Making More Conscious Choices
Our lives reflect who we are and what we have allowed ourselves to become. We do not become more serene by chance but by choice. The only difference between those who have control of their destiny and those who feel controlled by events is how conscious they are of the choices they make. If we make choices unconsciously, moved by a reaction to outer circumstances or driven by our own random and chaotic thoughts, we have habituated ourselves to being constrained in a mental prison created by our own lack of understanding.
We have often chosen without knowing we had a choice.
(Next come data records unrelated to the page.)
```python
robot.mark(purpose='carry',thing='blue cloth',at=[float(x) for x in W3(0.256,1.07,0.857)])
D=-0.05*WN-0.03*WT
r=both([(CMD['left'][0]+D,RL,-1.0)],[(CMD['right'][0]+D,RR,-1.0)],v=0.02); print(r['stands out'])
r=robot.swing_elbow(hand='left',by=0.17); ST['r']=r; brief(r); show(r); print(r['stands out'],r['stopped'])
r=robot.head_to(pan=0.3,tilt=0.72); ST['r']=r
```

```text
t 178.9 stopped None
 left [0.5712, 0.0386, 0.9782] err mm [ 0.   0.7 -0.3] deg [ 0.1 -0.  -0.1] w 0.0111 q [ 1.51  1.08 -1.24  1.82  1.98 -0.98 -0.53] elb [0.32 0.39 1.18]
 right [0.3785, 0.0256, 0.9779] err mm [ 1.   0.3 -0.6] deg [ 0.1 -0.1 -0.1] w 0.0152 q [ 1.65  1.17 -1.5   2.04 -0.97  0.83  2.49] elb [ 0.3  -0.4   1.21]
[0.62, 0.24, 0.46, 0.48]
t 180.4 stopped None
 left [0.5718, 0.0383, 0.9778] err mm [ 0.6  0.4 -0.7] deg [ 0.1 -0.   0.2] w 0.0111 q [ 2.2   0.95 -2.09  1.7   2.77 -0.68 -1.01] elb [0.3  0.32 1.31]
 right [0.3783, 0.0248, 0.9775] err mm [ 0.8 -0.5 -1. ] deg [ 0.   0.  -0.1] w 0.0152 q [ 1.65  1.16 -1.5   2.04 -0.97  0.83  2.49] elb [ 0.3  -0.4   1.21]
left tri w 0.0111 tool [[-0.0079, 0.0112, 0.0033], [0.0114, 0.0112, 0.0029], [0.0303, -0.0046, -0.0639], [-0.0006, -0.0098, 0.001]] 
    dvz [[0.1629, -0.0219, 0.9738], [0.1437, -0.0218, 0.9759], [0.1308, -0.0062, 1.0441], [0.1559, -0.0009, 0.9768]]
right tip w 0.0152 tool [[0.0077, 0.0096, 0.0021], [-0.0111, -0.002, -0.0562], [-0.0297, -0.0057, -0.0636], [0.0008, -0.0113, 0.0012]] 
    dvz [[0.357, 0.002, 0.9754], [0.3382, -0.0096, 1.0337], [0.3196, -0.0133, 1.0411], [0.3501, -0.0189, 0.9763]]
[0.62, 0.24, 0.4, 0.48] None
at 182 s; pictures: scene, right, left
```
We assume that life controls us, that we are victims of circumstance. But it is our choices that lead us step by step into the circumstances in which we find ourselves. We sometimes drift with the tide and run aground on the rocks, choosing by not choosing. We must consciously steer the vessels of our lives in another and more fulfilling direction. We constantly make choices, and each choice has its consequence, which leads to more choices and more consequences. Most people are so unaware of their own choices that they never realize they had made a decision and never recognize that the chain of causation was set in motion by their own unconscious assumptions.
For instance, it’s easy to react automatically to a negative situation and replay old victim stories with a new cast of characters, even when the new situation has nothing to do with the situations of the past. Perhaps someone betrayed us in the past, and when confronted with a new hurtful situation, we assume that we have been betrayed again. What has happened before seems to be happening again, and so we fall into the same patterns of behavior without thinking.